Cycle World Flashback: 1971 Yamaha JTI Mini Enduro

Long before the Honda XR75, Yamaha had the Mini Enduro.

Yamaha Mini Enduro static side view

It's a dangerous place, the Cycle World library: You go in there looking for something specific—say, a photo of a Yamaha RD400 crankshaft—and you end up disappearing for a couple of hours going through file after fascinating file, many chock-full with vintage black-and-white photos of bikes we fondly remember or wish we still had. And in some cases, the material is just so cool it demands to be shared. Case in point: the February 1971 folder for the Yamaha Mini Enduro, which I stumbled upon today.

Remember those little Yamahas? If you're a kid who started riding just as On Any Sunday came out, you most certainly do. The Mini Enduro, a scaled-down DT1 of sorts, started showing up everywhere in the early 1970s , and with good reason. The little 58.2cc two-stroke machine, which sold for $299 and weighed only 125 lb., represented a good step up from your suspensionless Taco minibike, but was way more fun to ride, even if its rotary-valve engine, with 4.5 hp, had less power than some minibikes of the era. The transmission, a four-speed with neutral located at the top of the pattern, helped teach legions of us how to shift a motorcycle.

In our article about the bike, from Cycle World's February 1971 issue, we praised the new Mini Enduro, calling it a "motorcycle in miniature that a microbopper can handle," thanks in part to a broad powerband that allowed riders to just let out the clutch and go.
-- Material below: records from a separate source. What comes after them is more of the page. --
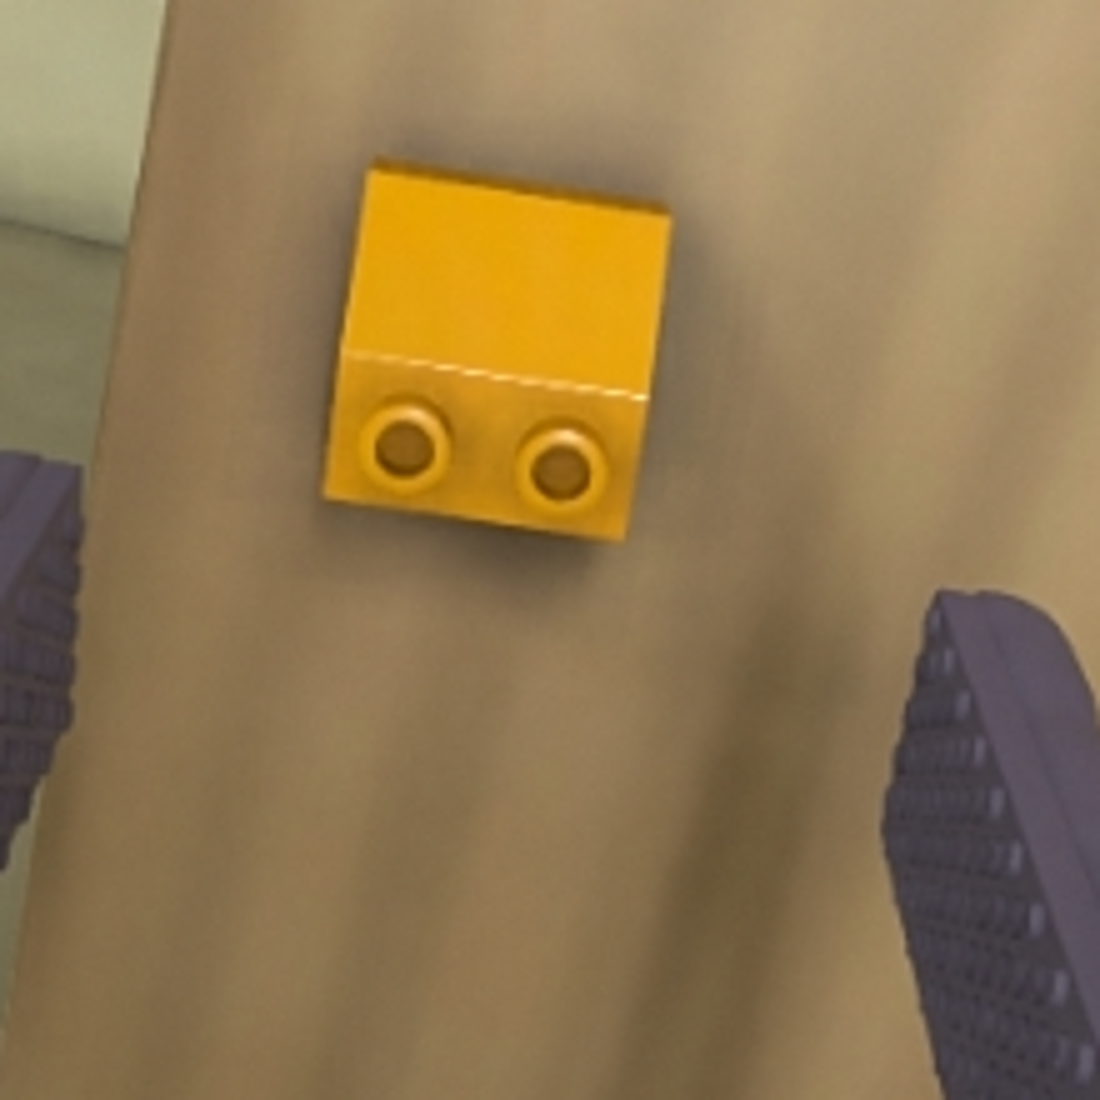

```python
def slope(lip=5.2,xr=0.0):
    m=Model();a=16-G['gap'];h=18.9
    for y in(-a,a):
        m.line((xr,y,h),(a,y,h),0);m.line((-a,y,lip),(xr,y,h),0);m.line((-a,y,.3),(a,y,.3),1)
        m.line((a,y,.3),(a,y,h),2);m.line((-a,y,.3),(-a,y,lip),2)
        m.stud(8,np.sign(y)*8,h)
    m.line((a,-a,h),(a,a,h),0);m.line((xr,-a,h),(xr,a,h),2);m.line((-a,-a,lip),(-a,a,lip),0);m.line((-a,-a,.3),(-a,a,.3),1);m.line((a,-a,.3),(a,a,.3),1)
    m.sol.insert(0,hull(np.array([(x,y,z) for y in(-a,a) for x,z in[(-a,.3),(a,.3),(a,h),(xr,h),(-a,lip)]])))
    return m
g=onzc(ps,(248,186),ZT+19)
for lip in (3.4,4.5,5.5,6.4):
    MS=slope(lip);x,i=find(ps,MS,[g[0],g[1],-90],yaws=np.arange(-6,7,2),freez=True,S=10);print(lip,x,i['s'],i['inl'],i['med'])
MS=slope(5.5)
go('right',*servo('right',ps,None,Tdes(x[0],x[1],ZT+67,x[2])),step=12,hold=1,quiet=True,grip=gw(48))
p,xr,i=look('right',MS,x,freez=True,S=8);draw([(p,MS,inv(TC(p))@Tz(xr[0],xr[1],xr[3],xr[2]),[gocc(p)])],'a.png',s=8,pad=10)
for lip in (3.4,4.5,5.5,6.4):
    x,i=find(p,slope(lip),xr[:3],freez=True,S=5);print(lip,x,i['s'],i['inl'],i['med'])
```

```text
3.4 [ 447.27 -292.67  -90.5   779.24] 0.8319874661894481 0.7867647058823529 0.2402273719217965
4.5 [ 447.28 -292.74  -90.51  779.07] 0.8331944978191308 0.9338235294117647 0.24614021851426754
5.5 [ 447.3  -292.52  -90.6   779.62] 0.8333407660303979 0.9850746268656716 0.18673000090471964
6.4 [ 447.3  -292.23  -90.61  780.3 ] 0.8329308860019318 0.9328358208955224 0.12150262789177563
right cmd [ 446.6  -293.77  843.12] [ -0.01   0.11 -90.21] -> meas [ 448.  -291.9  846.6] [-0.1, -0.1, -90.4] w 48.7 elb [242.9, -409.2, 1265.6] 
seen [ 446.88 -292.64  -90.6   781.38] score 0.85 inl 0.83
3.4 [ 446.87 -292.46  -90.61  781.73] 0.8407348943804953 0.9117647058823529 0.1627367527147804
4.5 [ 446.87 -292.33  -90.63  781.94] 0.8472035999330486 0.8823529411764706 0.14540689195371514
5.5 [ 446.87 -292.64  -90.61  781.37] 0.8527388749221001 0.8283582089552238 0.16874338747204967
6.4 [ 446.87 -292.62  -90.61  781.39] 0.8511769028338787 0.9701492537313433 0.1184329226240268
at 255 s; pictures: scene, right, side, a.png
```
In addition to the 15-inch wheels (fitted with Nitto trials-pattern tires), we liked the quick one-kick starting and the quiet exhaust, which was fitted with a US Forestry-approved spark arrestor. Yamaha's Autolube took the mystery out of mixing gasoline and oil, and a toolkit was provided beneath the seat, held in place by a rubber strap. To help Yamaha keep the price down, the company used only one spring in the fork, on the right, with rebound damping handled exclusively by the left tube.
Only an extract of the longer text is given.